The same is true of the raccoons and the grapes. Before long, raccoons will be visiting each night to squeeze the grapes to test their ripeness. One morning I'll wake up and all the grapes will be gone, just days before I'd be satisfied that they were sweet enough to eat.

The only plants that are performing true to form are the hot peppers and the cucumbers. I have scads of each, through no fault of mine. I doubt any bug would be caught dead munching on a hot pepper. And so far no creature in my yard has yet come to like cucumbers, but they will, they will.

It's hard to believe now that I was as enthusiastic a gardener as I was last spring. I was in a fever. I spent every spare penny during the week at garden centers and worked all weekend every weekend in the yard.

And all for what?

Now, as I do every August, I'm talking to myself about the wisdom of trying to grow vegetables next year. Practical Thinker sits on one shoulder and Wishful Thinker on the other, both bending my ears.

You don't have enough sun, Practical Thinker says.

But if you cut down that tree, you'll get more sun, Wishful Thinker argues back, and the Romas would be fine.

The soil is so sandy, Practical Thinker responds, that it's really impossible for you to grow anything unless you work a lot harder.

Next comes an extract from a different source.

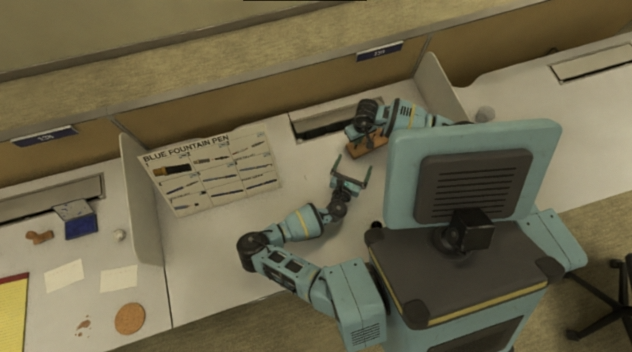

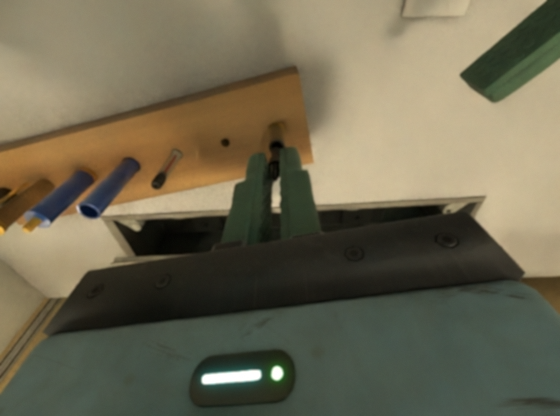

You knew you should have added more topsoil last spring, Wishful Thinker replies.

You'll never get rid of the insects unless you spray and you don't want to spray, Practical Thinker says.

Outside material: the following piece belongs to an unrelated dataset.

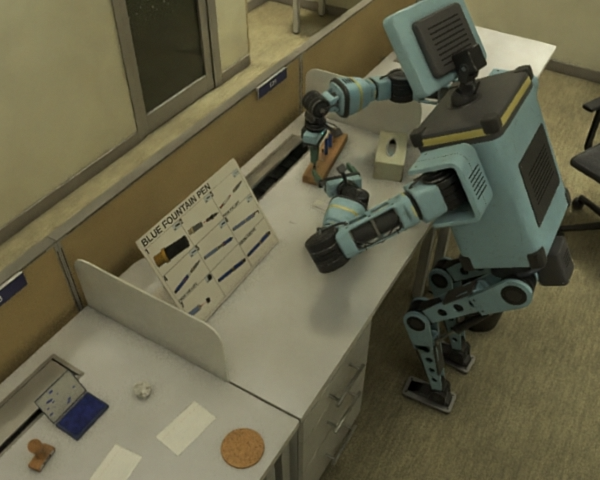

Oh, it was stupid of you not to rotate your crops last spring, answers Wishful Thinker. If you rotate your crops next year, you will surely outfox those aphids and potato beetles.

Maybe next year you should just give up and plant some shade-loving perennials, Practical Thinker says. They do well in your yard.

On the other hand, says Wishful Thinker, as much as you neglected your garden this year, no wonder it isn't doing well.

Wishful Thinker will get her way next spring, I know that right now.

But I also know that Practical Thinker will say, I told you so, in August.

P.S. THERE WAS AN ERROR in the column about Sally and Dean Carroll who are writing a book on old grave sites in Virginia Beach. The couple have recorded information from close to 1,000 (not 200) individual tombstones. They have uncovered more than 200 tombstones that were actually buried under the ground.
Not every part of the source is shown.